The upcoming US-Philippines Exercise Balikatan (lit. "shoulder-to-shoulder" in Tagalog) drills, set to take place between late April and June, will be the largest in years, Philippine Army chief Romeo Brawner Jr. has confirmed.
“Activities will be spread throughout the country. A lot of these will be done in our traditional exercise areas such as Fort Magsaysay, we also have Tarlac and HADR [Humanitarian Assistance and Disaster Relief, ed.] activities in the northern part of the country down to the south,” the general said, speaking to reporters on Wednesday.
“All these exercises we are doing are in response to all types of threats we may face in the future, both man-made and natural,” the commander added.

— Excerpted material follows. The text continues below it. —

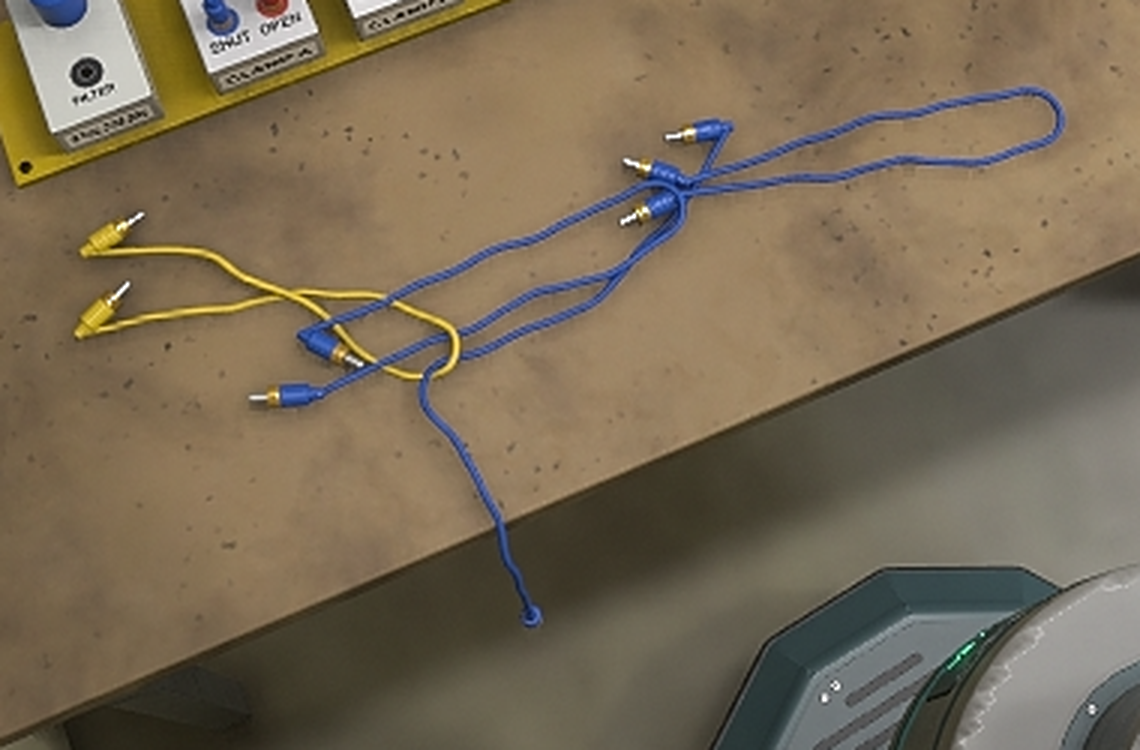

Brawner said the exact numbers of US and Philippine troops taking part in the exercises is still being finalized, but noted that they “will be bigger than the past year’s exercise”– which involved some 8,900 US and Philippine servicemen, plus 40 Australian Defense Force observers. Last year’s Exercise Balikatan drills were themselves the biggest of their kind since 2015.
US diplomats characterize the annual exercises as a keystone to preserving the “peace and stability of the Indo-Pacific Region,” and a demonstration of the “strength and resolve of the Philippine-US alliance” in “pursuit of our shared commitment to mutual defense in a free and open Indo-Pacific.”
FOIP
“Free and Open Indo-Pacific,” or FOIP, is the key term here. Officially codified in US State Department jargon in 2019, it refers to Washington’s strategy of directly challenging Beijing’s territorial claims in the East and South China Seas, and other military and diplomatic efforts to contain Beijing near its home waters. The US took an active position in the South China Sea territorial dispute in 2010, when then-Secretary of State Hillary Clinton characterized it as a matter of US “national interest,” and began a push to shore up bilateral alliances with regional partners, including the Philippines. China, which has been working with the region’s nations to try to resolve territorial disputes on a local level since 2002, has repeatedly called on Washington to butt out of the dispute.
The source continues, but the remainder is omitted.